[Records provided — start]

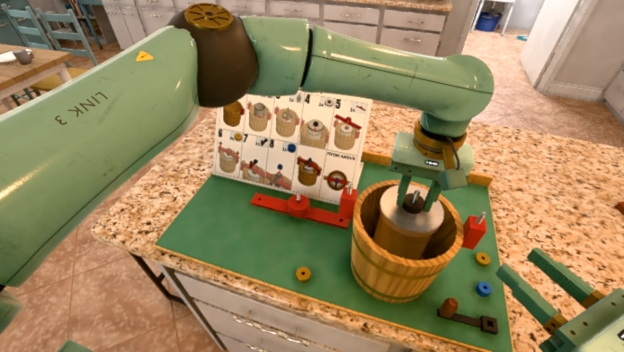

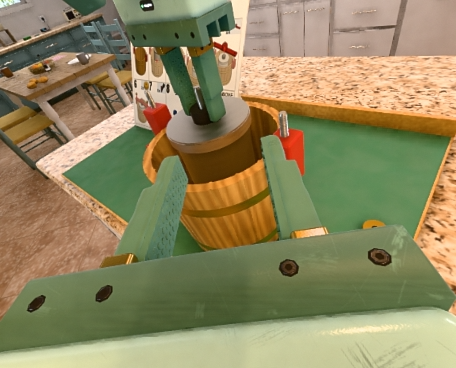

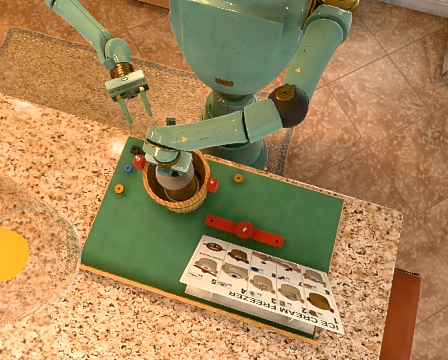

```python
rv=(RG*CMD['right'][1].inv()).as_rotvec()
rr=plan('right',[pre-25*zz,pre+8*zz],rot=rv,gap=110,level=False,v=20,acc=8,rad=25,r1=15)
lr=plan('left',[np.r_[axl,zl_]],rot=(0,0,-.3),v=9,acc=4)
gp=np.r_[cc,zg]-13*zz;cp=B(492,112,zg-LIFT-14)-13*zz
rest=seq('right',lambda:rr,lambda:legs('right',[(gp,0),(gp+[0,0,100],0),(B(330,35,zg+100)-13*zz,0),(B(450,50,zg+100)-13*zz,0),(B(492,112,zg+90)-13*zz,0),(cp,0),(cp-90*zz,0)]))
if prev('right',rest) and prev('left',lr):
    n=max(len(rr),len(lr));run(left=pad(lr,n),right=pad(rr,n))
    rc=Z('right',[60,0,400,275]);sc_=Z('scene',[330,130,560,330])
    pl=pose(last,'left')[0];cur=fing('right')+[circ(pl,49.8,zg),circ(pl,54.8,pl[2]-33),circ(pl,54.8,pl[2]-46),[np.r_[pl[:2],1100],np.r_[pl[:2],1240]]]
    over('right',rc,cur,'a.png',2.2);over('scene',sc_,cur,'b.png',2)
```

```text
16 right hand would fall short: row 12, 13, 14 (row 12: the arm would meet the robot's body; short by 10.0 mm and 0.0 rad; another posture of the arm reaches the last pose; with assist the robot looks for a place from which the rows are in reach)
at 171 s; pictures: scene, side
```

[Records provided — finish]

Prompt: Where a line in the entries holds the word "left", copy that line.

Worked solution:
lr=plan('left',[np.r_[axl,zl_]],rot=(0,0,-.3),v=9,acc=4)
if prev('right',rest) and prev('left',lr):
    n=max(len(rr),len(lr));run(left=pad(lr,n),right=pad(rr,n))
    pl=pose(last,'left')[0];cur=fing('right')+[circ(pl,49.8,zg),circ(pl,54.8,pl[2]-33),circ(pl,54.8,pl[2]-46),[np.r_[pl[:2],1100],np.r_[pl[:2],1240]]]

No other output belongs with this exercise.